December 3, 2018
The pain of today’s blog post weighs heavy on my heart. I recently read a story about a Minnesota farm mom who was fatally pinned by a hay bale.
The 28-year old woman was a daughter, sister, wife and new mother of a three-month old baby, and although I didn’t know her, this story is a tragic reminder for all of us to be safe and cautious each and every day on the ranch.
Details of this horrific accident were recently posted in an Agweek article, which was written by Kim Hyatt.

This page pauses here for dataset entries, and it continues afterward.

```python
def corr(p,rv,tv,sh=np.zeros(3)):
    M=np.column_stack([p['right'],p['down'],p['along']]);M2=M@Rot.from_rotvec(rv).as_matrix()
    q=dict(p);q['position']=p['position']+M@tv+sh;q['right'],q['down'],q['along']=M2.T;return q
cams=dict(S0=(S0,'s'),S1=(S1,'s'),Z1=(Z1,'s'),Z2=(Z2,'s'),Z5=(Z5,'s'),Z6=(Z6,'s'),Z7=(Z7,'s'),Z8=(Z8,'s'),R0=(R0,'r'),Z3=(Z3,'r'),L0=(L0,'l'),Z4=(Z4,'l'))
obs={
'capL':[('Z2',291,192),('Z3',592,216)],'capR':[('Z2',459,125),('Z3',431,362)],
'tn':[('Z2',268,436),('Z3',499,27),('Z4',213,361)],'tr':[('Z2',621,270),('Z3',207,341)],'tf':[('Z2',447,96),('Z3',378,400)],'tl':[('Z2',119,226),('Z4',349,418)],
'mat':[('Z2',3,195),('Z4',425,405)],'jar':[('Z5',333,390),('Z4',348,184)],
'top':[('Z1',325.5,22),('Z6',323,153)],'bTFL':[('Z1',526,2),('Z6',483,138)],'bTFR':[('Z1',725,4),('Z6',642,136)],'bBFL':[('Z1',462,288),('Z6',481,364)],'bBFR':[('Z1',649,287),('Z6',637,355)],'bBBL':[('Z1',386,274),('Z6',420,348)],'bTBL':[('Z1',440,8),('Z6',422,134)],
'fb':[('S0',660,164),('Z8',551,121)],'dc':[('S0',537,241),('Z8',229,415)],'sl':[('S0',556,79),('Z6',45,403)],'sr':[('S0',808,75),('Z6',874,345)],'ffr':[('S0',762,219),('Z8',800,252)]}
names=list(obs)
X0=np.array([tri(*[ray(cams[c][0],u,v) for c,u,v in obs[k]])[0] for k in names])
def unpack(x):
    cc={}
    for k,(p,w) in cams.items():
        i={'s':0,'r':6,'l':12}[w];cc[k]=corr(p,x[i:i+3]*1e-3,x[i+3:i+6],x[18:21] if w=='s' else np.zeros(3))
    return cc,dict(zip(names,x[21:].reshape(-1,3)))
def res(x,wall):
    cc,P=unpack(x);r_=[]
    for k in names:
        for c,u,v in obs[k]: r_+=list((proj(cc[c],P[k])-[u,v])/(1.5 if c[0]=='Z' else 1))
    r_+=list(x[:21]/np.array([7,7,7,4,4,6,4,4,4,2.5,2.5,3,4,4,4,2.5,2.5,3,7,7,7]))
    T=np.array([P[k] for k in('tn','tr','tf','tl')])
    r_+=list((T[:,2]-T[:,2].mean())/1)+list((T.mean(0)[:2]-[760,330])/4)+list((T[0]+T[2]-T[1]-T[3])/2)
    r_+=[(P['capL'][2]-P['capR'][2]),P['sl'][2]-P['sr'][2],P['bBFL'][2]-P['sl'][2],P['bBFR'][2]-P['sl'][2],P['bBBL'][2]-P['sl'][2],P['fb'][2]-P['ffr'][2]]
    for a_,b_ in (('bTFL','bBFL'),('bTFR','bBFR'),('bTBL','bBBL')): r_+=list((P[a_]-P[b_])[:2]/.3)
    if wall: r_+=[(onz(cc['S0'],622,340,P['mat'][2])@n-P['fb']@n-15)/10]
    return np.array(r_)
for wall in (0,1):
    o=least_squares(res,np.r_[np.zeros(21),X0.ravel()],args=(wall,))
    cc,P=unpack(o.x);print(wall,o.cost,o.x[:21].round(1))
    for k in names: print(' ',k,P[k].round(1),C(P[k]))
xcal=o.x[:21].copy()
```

According to the report, “Katherine Brommenschenkel Vilmo, of Ada, was feeding cattle Friday, Nov. 16, on her family's farm in Hendrum. It was about 9 a.m. when a large hay bale pinned Vilmo against a cattle feeder, according to a sheriff's office report.
“Vilmo's mother, Diane Brommenschenkel, told Sheriff Jeremy Thornton that her daughter was outside doing chores when the mother got a call from her daughter. When Brommenschenkel answered the phone, however, ‘there was nothing there,’ the report stated.
“Brommenschenkel looked outside and didn't see any movement, so she went outside to check, the report said. She told the sheriff that she found her daughter unresponsive, with a hay bale pinning her against the rail of the cattle feeder.
“The mother told the sheriff that she didn't know how to move the hay loader, but managed to use the loader to lift the bale off of her daughter.
“There were apparently no witnesses to the accident, so exactly how Vilmo became pinned is unknown. Brommenschenkel told the sheriff she believed her daughter was cutting twine on the bale and it slid and pinned her.
“The time span between Brommenschenkel receiving the call from her daughter and lifting the bale off of her was about five minutes, Sheriff Thornton told Forum News Service.
“The sheriff's office received a 911 call from Brommenschenkel reporting the accident, the report said. A member of the Halstad rescue squad was the first emergency worker to arrive on scene and started CPR. Thornton arrived shortly before 9:30 a.m. and called for an air ambulance.
“Highway 200 was blocked off so the helicopter could land. Vilmo was breathing on her own when the helicopter took off, the report said. She was flown about 30 miles south to Sanford Medical Center in Fargo.
“Vilmo died Sunday, Nov. 18, from injuries suffered in the accident, according to her obituary.”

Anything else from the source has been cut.